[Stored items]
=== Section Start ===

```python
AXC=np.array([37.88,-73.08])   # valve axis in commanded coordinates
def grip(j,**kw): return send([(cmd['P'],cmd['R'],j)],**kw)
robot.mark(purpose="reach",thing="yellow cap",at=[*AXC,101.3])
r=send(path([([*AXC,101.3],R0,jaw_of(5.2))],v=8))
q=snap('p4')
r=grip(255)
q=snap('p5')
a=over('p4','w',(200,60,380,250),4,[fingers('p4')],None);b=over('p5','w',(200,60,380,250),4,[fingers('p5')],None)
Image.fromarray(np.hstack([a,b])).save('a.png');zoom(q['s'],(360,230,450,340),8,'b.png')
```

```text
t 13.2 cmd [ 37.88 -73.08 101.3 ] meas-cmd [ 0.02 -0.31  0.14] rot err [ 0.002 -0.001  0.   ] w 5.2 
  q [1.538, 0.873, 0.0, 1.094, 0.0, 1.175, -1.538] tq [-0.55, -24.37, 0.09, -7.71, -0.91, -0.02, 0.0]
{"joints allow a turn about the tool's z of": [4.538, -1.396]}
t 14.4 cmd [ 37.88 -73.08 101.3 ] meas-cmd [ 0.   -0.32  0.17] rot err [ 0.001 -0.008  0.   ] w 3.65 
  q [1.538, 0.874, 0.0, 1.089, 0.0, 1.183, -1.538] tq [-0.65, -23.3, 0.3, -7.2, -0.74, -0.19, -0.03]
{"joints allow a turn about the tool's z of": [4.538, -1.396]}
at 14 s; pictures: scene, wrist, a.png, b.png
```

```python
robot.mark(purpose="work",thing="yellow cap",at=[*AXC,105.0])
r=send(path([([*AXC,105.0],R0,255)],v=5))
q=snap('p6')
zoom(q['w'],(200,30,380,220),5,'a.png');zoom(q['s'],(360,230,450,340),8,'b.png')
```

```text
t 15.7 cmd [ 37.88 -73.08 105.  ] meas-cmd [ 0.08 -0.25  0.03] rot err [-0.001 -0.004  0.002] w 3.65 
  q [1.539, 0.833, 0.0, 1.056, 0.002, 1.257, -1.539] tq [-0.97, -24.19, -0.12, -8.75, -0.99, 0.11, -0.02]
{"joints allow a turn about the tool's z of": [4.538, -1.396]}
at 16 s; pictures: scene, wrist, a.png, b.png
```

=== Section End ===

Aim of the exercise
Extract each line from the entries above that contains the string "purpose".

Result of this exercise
robot.mark(purpose="reach",thing="yellow cap",at=[*AXC,101.3])
robot.mark(purpose="work",thing="yellow cap",at=[*AXC,105.0])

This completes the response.